Yes, Master Savary must have been really quick on the uptake, and smart enough to conceal his speed of thinking a bit, just enough to appear as a steady, reliable arbiter. One thing that remains unclear in this short curriculum, is the order in time. Did he start as an apprentice with a Negociant and gradually became good at arbitrage? Or, maybe, he started as a lawyer and specialized in commercial arbitrage? I do not know. Anyway, he did not stay in the Negoce for ever. ‘The time came when the Commerce was so weakened and bankruptcies so frequent, that there was no security in playing one’s possessions, I judged then that I will do no bad deed by retiring and embracing another profession. An occasion presented itself, which confirmed me in this decision; for a Minister of His Serenissime Highness Monseigneur the Duke of Mantua came in France, who offered me the intendancy of his business in France and Charlville: which I accepted, and entered in the year 1660 to the service of His Serenissime Highness, in which I still am; […]’.

Right, let’s go hermeneutic once again. ‘Serenissime’ means kind of very calm in his ways. Noble born people, in the past, liked dropping this adjective in those long designations, half-name, half-social status that they used to introduce themselves. It probably meant that they wanted to appear cool and relax. ‘Peace, bro. See that Serenissime on my visit card? It means I am really calm, and I will have you executed only at your second mistake. Want a sniff?’. So, Master Savary went into the service of that Italian duke from Lombardy (this is where Mantua is). Being a duke was a good position. The difference between a duke and a prince is that the former is just the top dog in the feudal hierarchy, and the latter is of royal blood and waiting in line for sitting on the throne. Apparently, especially in Italy, being a prince was really unhealthy an occupation. You could have had those horrible hunting accidents, when a wild boar attacked you with five crossbows, and could even follow you home. Waiting in line for top offices is rough. Being a duke was safer, as you were the boss and it was kind of official and legally guaranteed. You just had to wait a few centuries, over some twelve generations, and you had that dukedom. Well, yes, you had to put your bets on the right prince, the one who didn’t get attacked frequently by wild boars with crossbows, or just had more crossbows secured on his side, together with the properly qualified labour force.

So, Master Savary started somehow (?) in the Commerce, then went into business arbitrage, which made him convinced he is really good at Negoce.

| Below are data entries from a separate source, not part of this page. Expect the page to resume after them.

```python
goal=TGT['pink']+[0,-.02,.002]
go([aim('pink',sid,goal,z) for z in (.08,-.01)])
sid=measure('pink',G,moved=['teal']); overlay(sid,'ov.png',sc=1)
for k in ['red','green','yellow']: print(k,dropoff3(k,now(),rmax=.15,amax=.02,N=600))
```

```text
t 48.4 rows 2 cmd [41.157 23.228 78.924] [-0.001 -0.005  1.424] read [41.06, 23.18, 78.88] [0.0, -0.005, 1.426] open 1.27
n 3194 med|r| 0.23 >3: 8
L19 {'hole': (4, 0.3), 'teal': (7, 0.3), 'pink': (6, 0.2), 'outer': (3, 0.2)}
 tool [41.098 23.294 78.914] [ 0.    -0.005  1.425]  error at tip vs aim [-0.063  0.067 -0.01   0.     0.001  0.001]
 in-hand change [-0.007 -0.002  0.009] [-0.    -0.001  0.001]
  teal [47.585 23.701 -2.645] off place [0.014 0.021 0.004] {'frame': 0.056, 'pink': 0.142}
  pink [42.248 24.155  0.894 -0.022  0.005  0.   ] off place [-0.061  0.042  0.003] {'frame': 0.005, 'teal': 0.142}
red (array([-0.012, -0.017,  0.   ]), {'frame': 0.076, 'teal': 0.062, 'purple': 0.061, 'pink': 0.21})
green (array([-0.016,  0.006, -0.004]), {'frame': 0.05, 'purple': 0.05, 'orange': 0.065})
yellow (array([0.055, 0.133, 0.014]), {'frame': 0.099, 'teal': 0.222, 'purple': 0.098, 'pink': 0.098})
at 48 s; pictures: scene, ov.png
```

He went into Negoce, did some business, earned some money, lost some money, and then decided it was not really calm an occupation. When a very calm (i.e. Serenissime) duke from Italy offered him a job, he accepted willingly. As he sketches the job in question, he says: ‘[…] in order to fulfil my obligations it was necessary for me to study the Ordinances and the Customs, as there was much business decisions based thereon; so as I committed myself to read them, and in that reading I made remarks on everything pertaining to Commerce, which served me usefully in the composition of this book. When His Majesty, willing to put a limit, by a Regulation, to the abuses that were being committed in the Negoce, had it ordered by circulating letters to Judges and Consuls, Guards and Communities of Merchants in the good towns of his kingdom to send him their memoirs on this subject, I believed it was my duty to work individually, too, in order to make my eagerness visible and the desire to serve the King and the public; this is why I composed two memoirs, one containing the abuses that were being committed in the Commerce, which I presented to Monseigneur Colbert at the end of August, 1670, the other was a bill of Regulation, which I composed in several chapters, where I proposed dispositions that I saw as just and proper to put a limit all the abuses I mentioned in the first memoire; I presented this bill to Monseigneur Colbert in the following September’.

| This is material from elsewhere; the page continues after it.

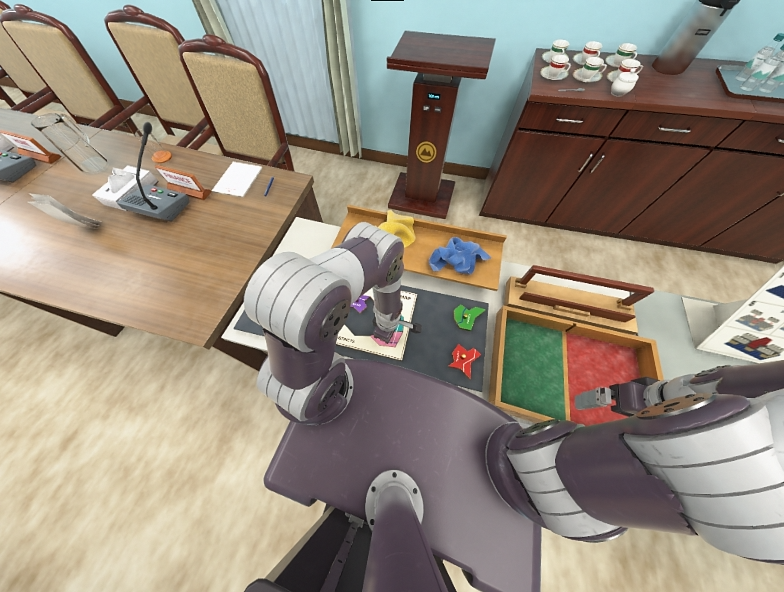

Right, I am back into hermeneutics. Have you noticed, how long are the sentences in Master Savary’s writing? That was the style of the time, I guess. It survived until the first half of the 19th century, when shorter sentences became definitely the fashion. Did those people, back in the days, have longer breath? Were they able to put more sound between two full stops? Or, maybe, they just have longer and more structured ideas, which they did not feel like truncating? Who knows, they are no longer here to tell us. Anyway, it appears that Master Savary was not really the perfect merchant he wrote about. He had some adventure in the Negoce, but, on the whole, he did not seem to like it. He was more of a bystander to business, who used to have views on business. He was an economist, just as I am. When I was young, I had serious plans for a legal career. In 1989, in Poland, the Big Swing came, everything fell apart, there was not much I could inherit, and so I went into business just in order to survive in the new reality. Doing business was interesting, only I just wasn’t prepared for it, and after fourteen years I decided, just as Master Savary did, to accept a job from a really calm duke. In my case it was a university. Comes the time, comes the calm duke.

Master Savary was an economist, only he did not know he was. The word ‘economist’ comes from the French ‘économiste’, and this was the label put on the followers of Francois Quesnay, the author of ‘The Economic Table’ (French: ‘Tableau économique’), published in 1758, a few years before Adam Smith published his ‘Enquiry Into The Nature and Causes of The Wealth of Nations’. The work by Francois Quesnay was probably among the first piece of macroeconomics officially published, together with ‘The Theory of Taxation’ (French: ‘La Théorie de l’Impôt’) by Marquis de Mirabeau. Initially, the term ‘économiste’ was a bit pejorative and meant some loonies obsessed with numbers. Economics, at the time, the time being the verge of the 18th and the 19th centuries, were ‘political economy’. It was only at the end of the 19th century that any scholar could call himself seriously an economist.

I am an economist, which, due to the work of intellectual titans of the past, is no more equivalent to being a looney obsessed with numbers. Science can help, and this is why I do science.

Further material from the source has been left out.